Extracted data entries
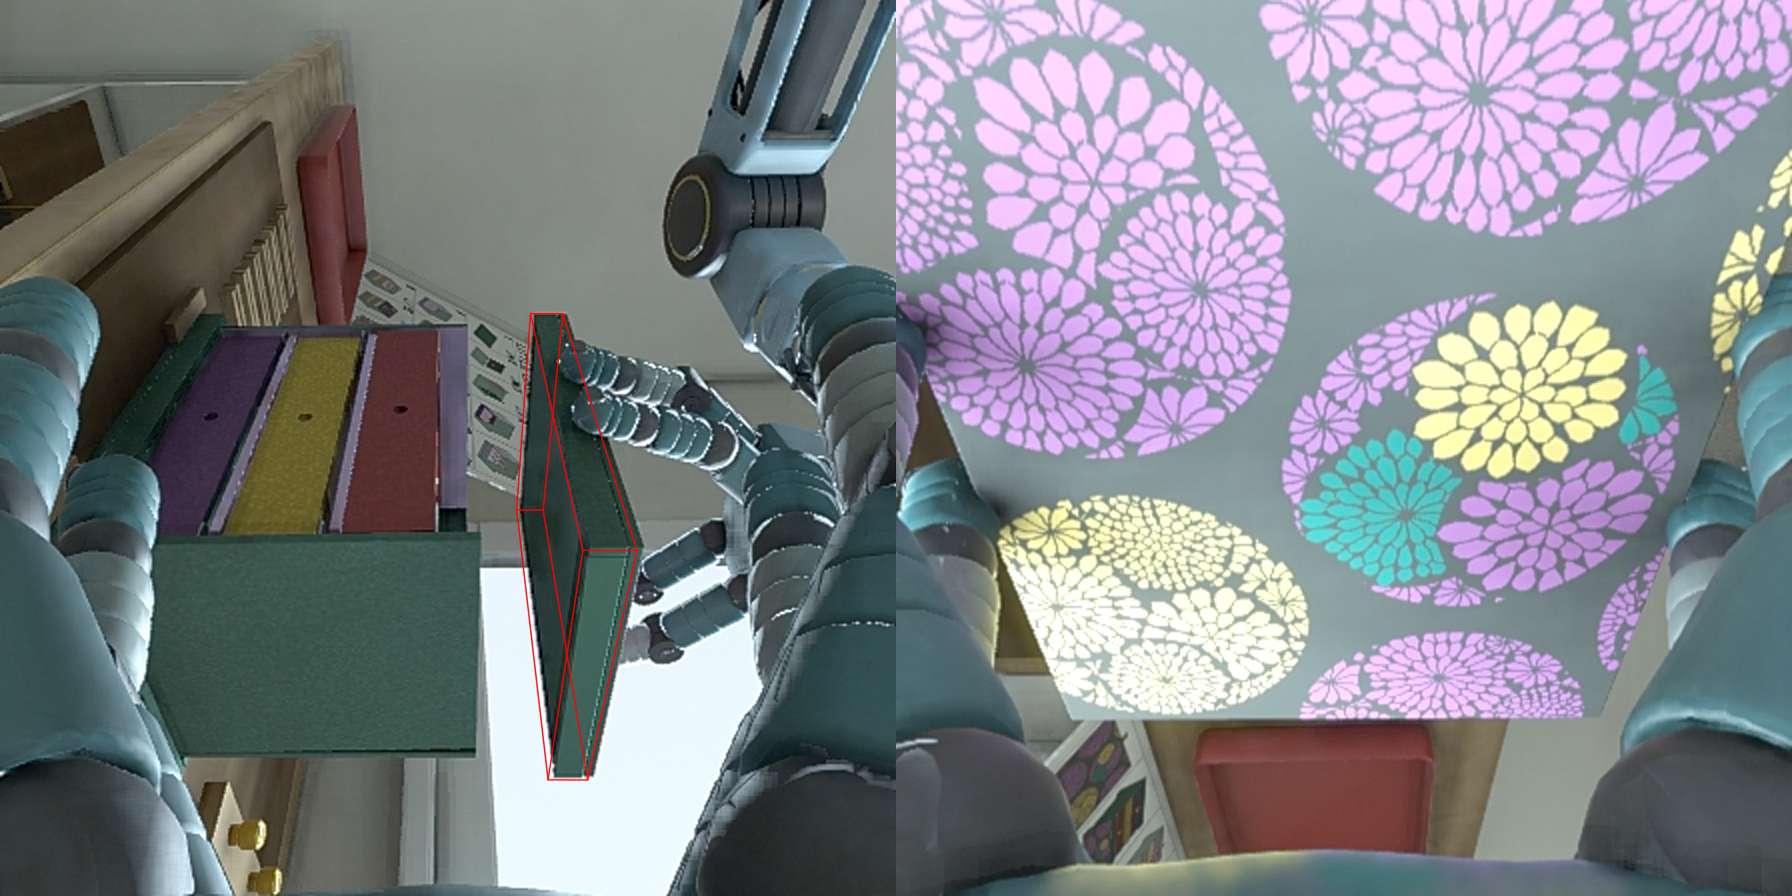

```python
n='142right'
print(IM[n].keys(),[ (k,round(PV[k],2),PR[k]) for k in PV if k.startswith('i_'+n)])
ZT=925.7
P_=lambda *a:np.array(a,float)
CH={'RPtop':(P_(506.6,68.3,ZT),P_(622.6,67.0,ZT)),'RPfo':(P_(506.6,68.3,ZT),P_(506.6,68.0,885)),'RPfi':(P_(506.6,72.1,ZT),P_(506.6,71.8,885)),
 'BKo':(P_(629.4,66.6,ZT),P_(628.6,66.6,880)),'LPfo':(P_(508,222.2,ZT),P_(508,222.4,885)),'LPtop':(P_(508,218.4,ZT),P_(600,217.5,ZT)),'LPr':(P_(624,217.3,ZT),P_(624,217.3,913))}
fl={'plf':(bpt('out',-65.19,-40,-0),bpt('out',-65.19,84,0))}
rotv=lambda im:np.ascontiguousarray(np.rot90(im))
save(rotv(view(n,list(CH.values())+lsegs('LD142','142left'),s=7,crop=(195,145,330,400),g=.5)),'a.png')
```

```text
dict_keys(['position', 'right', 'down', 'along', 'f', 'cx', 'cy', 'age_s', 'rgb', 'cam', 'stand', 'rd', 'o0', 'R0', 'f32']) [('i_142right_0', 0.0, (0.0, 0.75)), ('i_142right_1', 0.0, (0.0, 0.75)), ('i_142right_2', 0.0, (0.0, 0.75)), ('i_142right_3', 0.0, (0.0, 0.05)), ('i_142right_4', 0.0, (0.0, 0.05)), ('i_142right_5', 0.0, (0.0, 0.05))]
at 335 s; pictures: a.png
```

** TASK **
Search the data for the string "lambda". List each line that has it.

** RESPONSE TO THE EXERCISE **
P_=lambda *a:np.array(a,float)
rotv=lambda im:np.ascontiguousarray(np.rot90(im))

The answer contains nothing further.